Dicen que cuando un matrimonio no es bendecido con hijos de su propia sangre se producen dos efectos: una más estrecha unión entre los cónyuges y una suerte de «adopción» de los hijos de otros, sean éstos de amigos o familiares o, como en el caso de Balduino y Fabiola, de su propio pueblo. Los belgas adoraron a esa reina que supo estar siempre al lado de su marido ante cuya muerte, acaecida, por cierto, en España, en 1993, desechó vestir de negro en su funeral, sabedora de que para quien muere en gracia de Dios, las puertas del cielo se abren de par en par. Ahora que ella se ha reunido ya con su esposo, quizás se publiquen las anécdotas sobre él que Fabiola fue pacientemente recopilando con amor y que terminarán de reflejar la enorme talla de un monarca que supo anteponer el bien de su propia alma –y el ejemplo para su pueblo– al poder y a la vanidad. Así quedó de manifiesto en la espléndida biografía que escribió sobre él su confesor el Cardenal Suenens, arzobispo de Malinas-Bruselas.
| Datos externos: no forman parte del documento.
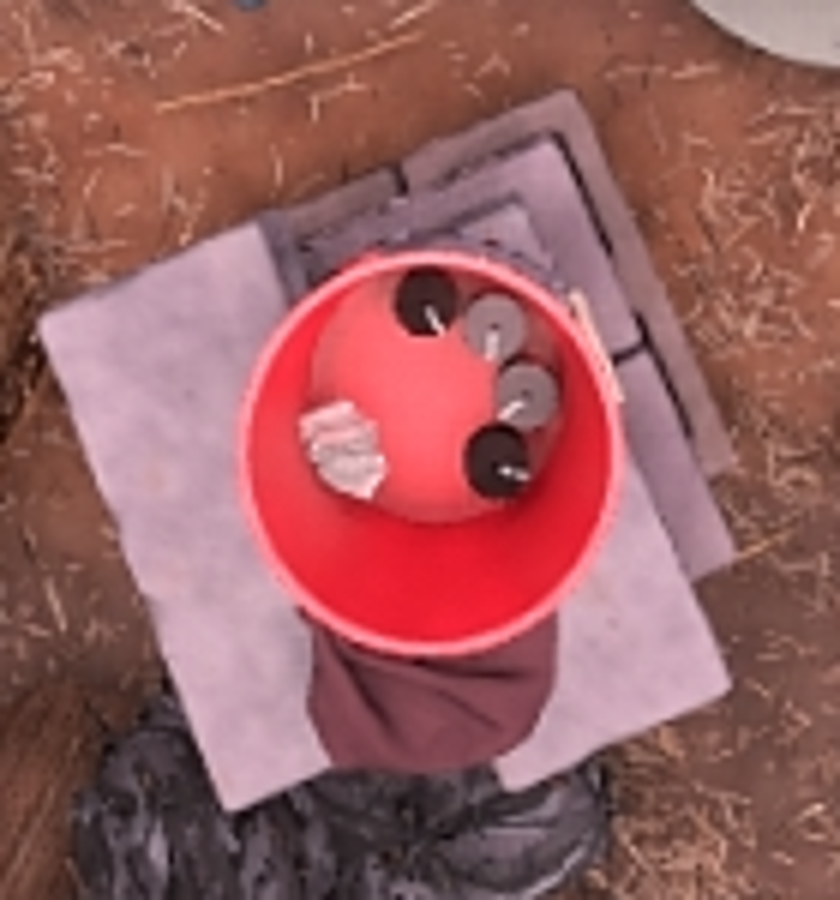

Como recordaron sus biógrafos Philippe Séguy y Antoine Michelland, con ocasión de su sexagésimo cumpleaños, Fabiola escribió: «Es necesario que nuestro amor resplandezca sin límites, que se dé a todos, cualquiera que sea su edad, el color de su piel, su medio social, su salud, sea simpático o no... Cuando sentimos esta fuerza interior, más poderosa que la de las armas y que continuará después de la muerte, comprendemos el sentido de la vida. El misterio se nos desvela poco a poco y la alegría nos invade». Ahora, esta «jovencita de 80 años» –como la llamaron otros de sus biógrafos, Brigitte Balfoort y Joris De Voogt– pasará a la historia de Bélgica como una más de esas reinas españolas que dieron en Europa ejemplo de abnegación y fe. Su nombre lo llevan ya el Hospital de Niños Reina Fabiola o los Pueblos Reina Fabiola para personas discapacitadas, pero los belgas llevan a su «Dame de Coeur» –como era llamada– ahí mismo, en el corazón.